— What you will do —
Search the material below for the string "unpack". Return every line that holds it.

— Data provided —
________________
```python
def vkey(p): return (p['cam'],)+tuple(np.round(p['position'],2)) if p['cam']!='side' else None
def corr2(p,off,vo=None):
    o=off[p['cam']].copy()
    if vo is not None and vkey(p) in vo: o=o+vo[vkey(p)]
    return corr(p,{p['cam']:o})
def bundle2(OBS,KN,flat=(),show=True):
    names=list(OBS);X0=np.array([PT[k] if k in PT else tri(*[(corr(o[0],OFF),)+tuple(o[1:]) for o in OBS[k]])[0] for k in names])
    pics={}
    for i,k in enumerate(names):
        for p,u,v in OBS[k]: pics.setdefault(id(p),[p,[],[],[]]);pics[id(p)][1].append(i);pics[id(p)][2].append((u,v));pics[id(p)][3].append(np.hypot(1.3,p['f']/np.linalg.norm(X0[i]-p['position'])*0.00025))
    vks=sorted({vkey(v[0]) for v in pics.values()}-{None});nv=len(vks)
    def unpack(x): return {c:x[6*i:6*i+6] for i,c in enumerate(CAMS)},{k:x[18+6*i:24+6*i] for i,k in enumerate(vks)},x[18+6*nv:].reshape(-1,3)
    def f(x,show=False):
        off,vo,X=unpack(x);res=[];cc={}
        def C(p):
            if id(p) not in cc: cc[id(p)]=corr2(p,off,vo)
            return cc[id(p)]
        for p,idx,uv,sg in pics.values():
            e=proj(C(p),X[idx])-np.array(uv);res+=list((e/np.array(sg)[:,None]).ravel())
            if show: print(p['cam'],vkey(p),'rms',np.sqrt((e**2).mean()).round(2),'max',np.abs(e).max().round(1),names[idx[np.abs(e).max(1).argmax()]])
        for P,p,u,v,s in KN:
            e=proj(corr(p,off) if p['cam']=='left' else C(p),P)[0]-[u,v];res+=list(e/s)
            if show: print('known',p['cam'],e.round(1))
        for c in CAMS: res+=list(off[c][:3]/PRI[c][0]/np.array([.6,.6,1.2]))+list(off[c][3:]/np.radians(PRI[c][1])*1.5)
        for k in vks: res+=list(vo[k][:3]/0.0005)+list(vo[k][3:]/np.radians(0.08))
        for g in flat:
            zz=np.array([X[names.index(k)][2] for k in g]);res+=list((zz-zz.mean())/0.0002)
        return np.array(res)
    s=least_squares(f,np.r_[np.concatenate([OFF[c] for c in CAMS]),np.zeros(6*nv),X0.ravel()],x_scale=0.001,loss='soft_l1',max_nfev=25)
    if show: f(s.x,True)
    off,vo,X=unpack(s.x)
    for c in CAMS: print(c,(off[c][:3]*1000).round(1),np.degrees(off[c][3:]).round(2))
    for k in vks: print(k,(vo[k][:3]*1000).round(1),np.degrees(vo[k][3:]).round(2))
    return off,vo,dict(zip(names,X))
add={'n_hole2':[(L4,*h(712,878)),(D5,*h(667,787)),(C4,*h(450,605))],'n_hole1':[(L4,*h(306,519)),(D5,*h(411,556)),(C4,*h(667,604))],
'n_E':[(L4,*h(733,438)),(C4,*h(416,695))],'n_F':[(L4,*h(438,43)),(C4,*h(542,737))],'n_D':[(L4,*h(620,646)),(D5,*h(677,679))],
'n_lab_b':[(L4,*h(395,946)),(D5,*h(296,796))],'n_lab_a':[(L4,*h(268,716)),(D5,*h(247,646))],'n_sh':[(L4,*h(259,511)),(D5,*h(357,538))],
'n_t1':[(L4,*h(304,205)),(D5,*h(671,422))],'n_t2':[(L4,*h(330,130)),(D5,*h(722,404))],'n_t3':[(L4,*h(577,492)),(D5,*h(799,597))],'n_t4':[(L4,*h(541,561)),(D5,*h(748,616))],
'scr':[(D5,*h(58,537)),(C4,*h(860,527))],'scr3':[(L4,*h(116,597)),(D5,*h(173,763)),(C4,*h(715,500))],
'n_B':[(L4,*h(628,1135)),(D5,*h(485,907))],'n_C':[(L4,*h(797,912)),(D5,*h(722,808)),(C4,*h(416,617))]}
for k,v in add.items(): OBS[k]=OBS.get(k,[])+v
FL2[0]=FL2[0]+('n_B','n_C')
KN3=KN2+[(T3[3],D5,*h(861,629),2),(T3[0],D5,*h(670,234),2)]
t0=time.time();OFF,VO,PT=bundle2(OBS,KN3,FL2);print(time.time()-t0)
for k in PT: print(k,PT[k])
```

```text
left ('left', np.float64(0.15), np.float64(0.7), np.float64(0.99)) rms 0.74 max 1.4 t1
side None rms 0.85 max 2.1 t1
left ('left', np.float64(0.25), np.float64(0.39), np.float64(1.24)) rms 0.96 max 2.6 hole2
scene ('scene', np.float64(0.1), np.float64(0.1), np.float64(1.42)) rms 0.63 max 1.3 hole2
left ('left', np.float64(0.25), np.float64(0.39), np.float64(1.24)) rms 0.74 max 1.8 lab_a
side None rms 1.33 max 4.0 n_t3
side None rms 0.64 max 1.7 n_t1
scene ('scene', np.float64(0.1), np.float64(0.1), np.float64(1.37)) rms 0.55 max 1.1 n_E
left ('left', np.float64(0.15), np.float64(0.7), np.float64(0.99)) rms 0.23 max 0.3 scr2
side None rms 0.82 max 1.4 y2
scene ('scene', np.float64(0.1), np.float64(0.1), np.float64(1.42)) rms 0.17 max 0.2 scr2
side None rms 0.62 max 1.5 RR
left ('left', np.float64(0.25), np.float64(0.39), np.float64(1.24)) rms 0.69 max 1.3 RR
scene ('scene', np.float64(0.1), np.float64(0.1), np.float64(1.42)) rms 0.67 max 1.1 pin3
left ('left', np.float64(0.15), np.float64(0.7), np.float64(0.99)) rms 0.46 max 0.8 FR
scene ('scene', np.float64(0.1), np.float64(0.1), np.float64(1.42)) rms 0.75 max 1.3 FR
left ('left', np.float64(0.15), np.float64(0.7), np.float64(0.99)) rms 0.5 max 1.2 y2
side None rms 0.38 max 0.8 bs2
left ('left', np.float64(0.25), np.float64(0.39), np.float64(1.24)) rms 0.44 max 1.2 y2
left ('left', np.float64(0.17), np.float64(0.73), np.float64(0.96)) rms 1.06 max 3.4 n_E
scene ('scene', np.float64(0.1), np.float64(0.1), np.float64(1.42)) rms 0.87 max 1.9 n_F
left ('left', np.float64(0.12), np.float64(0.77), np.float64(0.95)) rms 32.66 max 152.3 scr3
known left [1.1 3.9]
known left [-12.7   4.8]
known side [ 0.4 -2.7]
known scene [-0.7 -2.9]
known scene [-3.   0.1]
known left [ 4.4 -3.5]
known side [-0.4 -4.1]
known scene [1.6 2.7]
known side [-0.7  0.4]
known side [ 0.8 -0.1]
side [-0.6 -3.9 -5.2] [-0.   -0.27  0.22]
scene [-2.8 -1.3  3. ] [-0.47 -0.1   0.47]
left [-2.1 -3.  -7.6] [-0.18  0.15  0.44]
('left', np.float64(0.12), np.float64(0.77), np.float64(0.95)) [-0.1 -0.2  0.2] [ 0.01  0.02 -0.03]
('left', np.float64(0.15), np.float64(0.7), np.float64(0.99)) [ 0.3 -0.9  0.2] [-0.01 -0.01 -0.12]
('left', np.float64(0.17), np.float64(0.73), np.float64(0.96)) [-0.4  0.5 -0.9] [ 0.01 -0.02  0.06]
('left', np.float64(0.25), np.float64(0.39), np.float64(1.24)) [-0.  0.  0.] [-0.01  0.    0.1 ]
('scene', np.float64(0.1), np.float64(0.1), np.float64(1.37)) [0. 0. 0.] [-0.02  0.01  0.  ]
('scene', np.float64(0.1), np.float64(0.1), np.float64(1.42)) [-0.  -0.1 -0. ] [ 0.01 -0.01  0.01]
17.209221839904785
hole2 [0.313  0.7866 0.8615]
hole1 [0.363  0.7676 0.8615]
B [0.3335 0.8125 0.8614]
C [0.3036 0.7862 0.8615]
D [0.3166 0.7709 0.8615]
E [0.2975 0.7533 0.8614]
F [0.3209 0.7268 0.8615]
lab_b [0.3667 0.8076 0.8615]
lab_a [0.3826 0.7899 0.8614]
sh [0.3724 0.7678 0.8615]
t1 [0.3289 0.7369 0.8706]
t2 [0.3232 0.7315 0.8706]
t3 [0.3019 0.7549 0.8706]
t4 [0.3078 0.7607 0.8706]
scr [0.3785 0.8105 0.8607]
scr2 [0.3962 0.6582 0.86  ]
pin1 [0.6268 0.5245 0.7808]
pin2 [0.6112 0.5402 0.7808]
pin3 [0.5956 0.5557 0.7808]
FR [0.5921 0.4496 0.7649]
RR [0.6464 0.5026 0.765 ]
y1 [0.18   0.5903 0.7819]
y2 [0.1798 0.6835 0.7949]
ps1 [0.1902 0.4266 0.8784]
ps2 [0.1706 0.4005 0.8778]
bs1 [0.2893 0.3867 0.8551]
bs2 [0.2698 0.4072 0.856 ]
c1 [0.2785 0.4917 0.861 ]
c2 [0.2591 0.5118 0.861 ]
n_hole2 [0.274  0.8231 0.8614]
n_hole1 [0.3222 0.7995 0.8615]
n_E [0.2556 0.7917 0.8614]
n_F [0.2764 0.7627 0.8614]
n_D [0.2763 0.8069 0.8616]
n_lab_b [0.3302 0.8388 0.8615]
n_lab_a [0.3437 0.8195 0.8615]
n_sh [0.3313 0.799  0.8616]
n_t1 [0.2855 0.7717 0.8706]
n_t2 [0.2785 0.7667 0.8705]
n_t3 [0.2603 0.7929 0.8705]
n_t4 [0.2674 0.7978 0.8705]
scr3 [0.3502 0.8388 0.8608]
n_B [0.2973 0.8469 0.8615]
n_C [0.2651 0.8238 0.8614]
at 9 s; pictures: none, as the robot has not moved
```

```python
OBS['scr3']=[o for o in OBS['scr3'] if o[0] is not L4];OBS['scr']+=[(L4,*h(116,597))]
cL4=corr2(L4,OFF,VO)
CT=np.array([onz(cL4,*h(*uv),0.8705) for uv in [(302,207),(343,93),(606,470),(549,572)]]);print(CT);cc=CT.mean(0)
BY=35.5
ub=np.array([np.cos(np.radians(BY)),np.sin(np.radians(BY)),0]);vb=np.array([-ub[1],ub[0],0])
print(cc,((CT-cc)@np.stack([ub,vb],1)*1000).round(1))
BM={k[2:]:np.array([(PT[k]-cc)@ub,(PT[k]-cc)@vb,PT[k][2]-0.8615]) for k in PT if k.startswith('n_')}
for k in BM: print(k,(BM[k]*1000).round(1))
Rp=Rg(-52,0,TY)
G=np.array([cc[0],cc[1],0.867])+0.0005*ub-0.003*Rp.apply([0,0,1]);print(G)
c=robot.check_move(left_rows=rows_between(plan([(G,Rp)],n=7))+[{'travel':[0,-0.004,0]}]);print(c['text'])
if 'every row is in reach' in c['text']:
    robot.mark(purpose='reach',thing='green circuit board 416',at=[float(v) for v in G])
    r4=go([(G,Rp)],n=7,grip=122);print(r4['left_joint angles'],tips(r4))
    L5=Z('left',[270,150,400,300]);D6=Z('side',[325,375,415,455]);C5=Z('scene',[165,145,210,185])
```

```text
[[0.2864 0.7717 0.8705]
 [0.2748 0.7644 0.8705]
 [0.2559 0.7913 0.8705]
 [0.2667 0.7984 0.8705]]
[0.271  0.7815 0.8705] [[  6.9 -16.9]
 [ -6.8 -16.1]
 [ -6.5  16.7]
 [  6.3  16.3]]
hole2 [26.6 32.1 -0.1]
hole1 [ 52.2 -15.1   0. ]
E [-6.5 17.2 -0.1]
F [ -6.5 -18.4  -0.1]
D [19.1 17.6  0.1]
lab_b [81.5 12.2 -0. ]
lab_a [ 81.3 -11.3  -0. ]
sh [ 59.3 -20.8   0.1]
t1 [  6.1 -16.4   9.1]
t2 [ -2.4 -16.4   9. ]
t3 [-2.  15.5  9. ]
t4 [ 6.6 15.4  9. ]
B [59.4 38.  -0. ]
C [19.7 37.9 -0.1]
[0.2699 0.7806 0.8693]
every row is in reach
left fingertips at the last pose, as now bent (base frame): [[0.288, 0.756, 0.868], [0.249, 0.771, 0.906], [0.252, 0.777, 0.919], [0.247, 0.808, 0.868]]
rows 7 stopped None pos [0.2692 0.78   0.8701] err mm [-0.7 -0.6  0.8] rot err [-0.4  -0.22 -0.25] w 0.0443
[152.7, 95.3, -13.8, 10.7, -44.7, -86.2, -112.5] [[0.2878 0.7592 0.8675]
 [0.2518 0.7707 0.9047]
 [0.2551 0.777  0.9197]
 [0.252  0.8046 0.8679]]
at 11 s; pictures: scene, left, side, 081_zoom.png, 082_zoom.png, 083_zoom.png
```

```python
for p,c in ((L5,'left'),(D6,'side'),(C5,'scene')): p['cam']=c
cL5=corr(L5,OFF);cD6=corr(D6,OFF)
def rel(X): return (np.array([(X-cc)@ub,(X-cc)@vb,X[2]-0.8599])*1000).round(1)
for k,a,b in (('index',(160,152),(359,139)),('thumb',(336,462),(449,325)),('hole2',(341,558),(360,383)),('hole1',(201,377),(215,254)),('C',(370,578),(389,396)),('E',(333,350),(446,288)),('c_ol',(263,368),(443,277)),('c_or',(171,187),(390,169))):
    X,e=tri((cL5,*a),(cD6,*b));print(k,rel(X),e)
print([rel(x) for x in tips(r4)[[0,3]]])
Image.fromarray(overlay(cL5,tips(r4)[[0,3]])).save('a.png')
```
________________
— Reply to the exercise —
    def unpack(x): return {c:x[6*i:6*i+6] for i,c in enumerate(CAMS)},{k:x[18+6*i:24+6*i] for i,k in enumerate(vks)},x[18+6*nv:].reshape(-1,3)
        off,vo,X=unpack(x);res=[];cc={}
    off,vo,X=unpack(s.x)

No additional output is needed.